Guidance on CARES Act Section 163(j) Elections for Real Estate Businesses

On April 10, 2020, the Internal Revenue Service released Revenue Procedure 2020-22 (Revenue Procedure) providing guidance on certain elections with respect to the business interest expense deduction limitation under Section 163(j) of the Internal Revenue Code of 1986 (Code). 

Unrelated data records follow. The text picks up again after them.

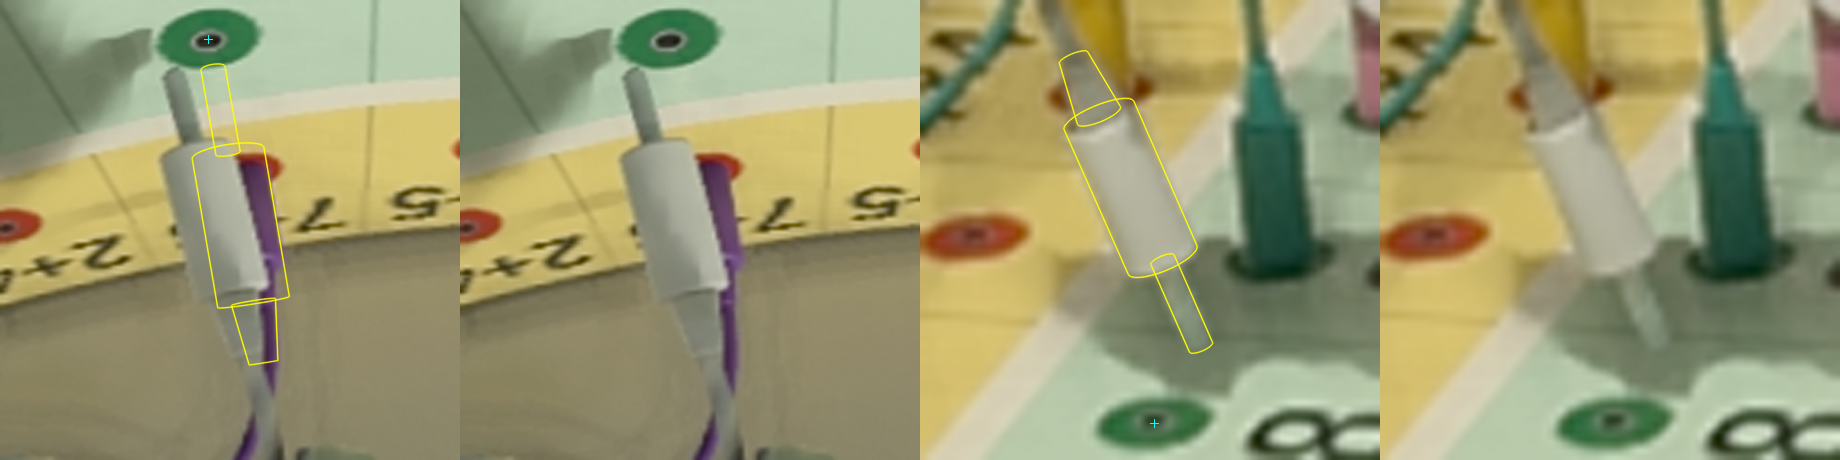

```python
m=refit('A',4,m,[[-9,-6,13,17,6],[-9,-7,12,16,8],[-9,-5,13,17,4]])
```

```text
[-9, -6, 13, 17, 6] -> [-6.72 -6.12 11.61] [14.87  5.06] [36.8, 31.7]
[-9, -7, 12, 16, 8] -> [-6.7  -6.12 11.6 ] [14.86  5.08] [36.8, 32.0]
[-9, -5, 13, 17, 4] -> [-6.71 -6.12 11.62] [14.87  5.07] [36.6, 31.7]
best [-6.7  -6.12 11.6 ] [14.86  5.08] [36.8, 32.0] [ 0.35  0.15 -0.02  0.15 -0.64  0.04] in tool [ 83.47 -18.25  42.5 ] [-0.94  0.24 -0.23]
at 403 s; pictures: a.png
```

As enacted by the Tax Cuts and Jobs Act (TCJA), Section 163(j) limited the deductibility of business interest to 30% of “adjusted taxable income” (ATI).  ATI generally tracks earnings before interest, taxes, depreciation and amortization or EBITDA.  The TCJA allows certain real property and farming businesses to elect out of the application of the Section 163(j) limitation (Exclusion Election), however any such electing real property and farming business is required to apply the “alternative depreciation system” and is thus ineligible to take bonus depreciation with respect to its property.  Any such election, once made, is irrevocable.  Thus, to determine whether to make an Exclusion Election, real estate and farming businesses would generally analyze whether the Section 163(j) limitation costs more or less than the cost of deferring depreciation deductions under the alternative depreciation system relative to bonus depreciation.  It is worth noting that, as originally enacted by the TCJA, “qualified improvement property” used in a real property business was not eligible for bonus depreciation whether or not the business had elected out of the Section 163(j) limitation due to a technical glitch.   

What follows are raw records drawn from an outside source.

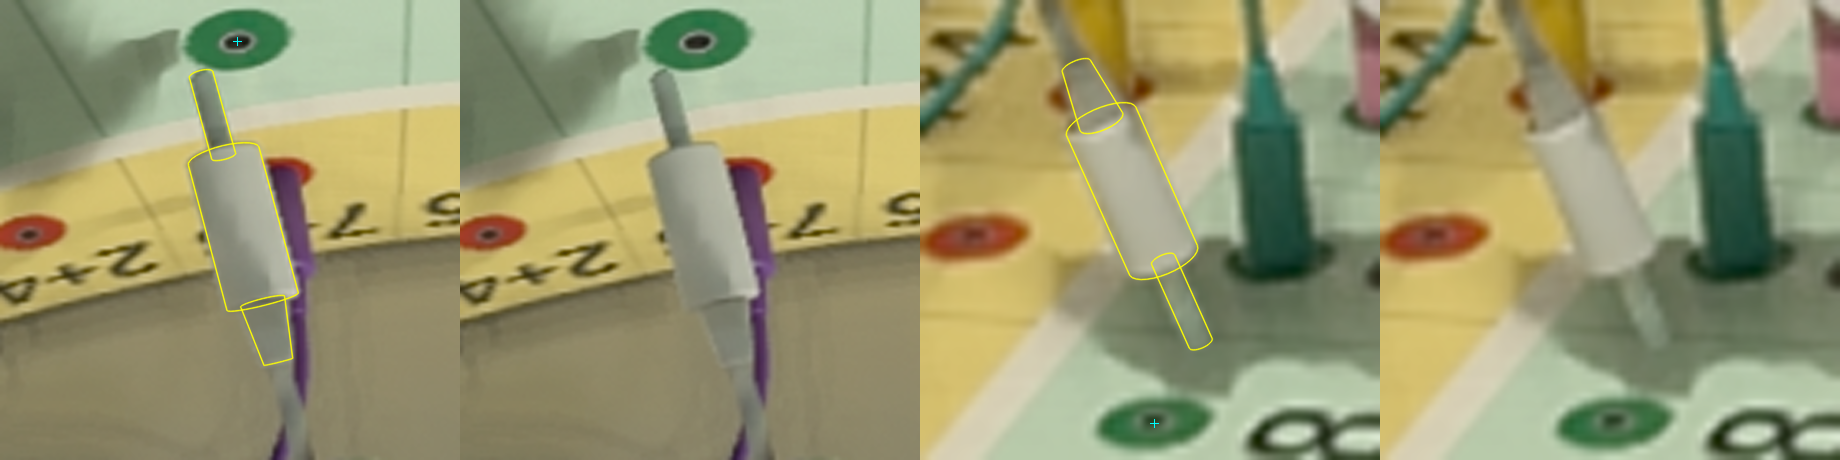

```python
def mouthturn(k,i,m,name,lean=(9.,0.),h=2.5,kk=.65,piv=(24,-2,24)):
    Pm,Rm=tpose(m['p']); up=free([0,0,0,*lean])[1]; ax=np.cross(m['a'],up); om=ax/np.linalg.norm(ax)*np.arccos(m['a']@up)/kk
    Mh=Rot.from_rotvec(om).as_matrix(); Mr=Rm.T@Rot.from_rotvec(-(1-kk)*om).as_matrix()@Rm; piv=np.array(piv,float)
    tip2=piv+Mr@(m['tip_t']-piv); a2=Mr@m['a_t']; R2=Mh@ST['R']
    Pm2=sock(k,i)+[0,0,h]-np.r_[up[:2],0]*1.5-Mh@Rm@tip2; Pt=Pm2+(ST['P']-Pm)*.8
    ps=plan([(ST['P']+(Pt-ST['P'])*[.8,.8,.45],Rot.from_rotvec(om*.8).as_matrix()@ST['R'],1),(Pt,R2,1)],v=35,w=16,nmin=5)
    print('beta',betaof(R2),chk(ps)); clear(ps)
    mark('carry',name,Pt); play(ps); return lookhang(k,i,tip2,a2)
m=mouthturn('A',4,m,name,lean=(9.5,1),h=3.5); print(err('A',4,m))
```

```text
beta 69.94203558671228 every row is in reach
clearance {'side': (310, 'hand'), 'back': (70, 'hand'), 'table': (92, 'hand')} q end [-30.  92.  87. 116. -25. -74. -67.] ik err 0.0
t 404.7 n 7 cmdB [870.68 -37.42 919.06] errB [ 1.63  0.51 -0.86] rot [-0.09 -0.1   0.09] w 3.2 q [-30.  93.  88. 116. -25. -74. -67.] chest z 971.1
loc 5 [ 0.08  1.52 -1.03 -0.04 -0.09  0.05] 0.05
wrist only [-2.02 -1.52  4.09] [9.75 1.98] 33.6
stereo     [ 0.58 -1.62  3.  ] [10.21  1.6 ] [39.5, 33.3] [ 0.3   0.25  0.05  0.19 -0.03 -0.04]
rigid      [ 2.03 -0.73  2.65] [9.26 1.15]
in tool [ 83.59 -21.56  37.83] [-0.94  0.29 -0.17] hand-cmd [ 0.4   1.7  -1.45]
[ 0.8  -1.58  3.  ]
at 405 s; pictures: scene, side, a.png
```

The Coronavirus Aid, Relief, and Economic Security Act (CARES Act) added Section 163(j)(10) to the Code which substitutes a 50% rather than 30% ATI limitation for tax years beginning in 2019 and 2020.  The CARES Act also included a technical correction to treat qualified improvement property as eligible for bonus depreciation.  These CARES Act changes alter the calculus regarding whether it made sense and makes sense moving forward for real estate and farming businesses to make an Exclusion Election. Thus, notwithstanding the fact that an Exclusion Election is irrevocable, the Revenue Procedure allows taxpayers to revoke an Exclusion Election if one was made or makes an Exclusion Election with respect to a prior tax year if one was never made, in each case, with retroactive effect to the prior applicable tax years.  Taxpayers should examine whether making or revoking an Exclusion Election produces tax savings including the potential to generate tax refunds for prior years.